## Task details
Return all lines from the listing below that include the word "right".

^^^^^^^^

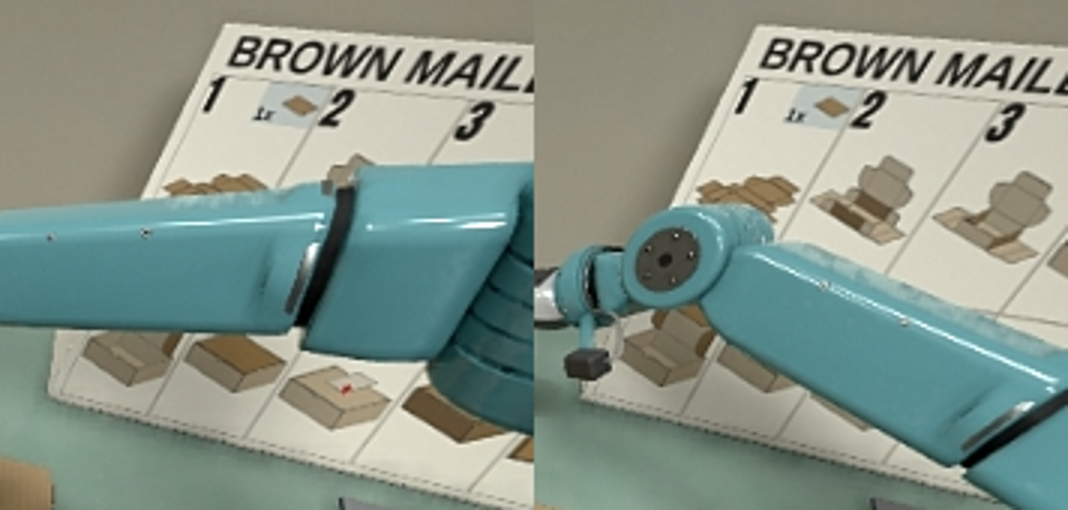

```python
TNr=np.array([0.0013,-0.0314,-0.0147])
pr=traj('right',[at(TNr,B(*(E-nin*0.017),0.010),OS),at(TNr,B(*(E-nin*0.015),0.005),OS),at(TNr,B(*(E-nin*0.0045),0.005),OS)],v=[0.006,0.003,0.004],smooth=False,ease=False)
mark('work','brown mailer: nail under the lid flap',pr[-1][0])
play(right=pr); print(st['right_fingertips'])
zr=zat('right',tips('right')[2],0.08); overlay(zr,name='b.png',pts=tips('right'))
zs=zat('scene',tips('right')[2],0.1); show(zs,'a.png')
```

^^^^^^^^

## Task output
pr=traj('right',[at(TNr,B(*(E-nin*0.017),0.010),OS),at(TNr,B(*(E-nin*0.015),0.005),OS),at(TNr,B(*(E-nin*0.0045),0.005),OS)],v=[0.006,0.003,0.004],smooth=False,ease=False)
play(right=pr); print(st['right_fingertips'])
zr=zat('right',tips('right')[2],0.08); overlay(zr,name='b.png',pts=tips('right'))
zs=zat('scene',tips('right')[2],0.1); show(zs,'a.png')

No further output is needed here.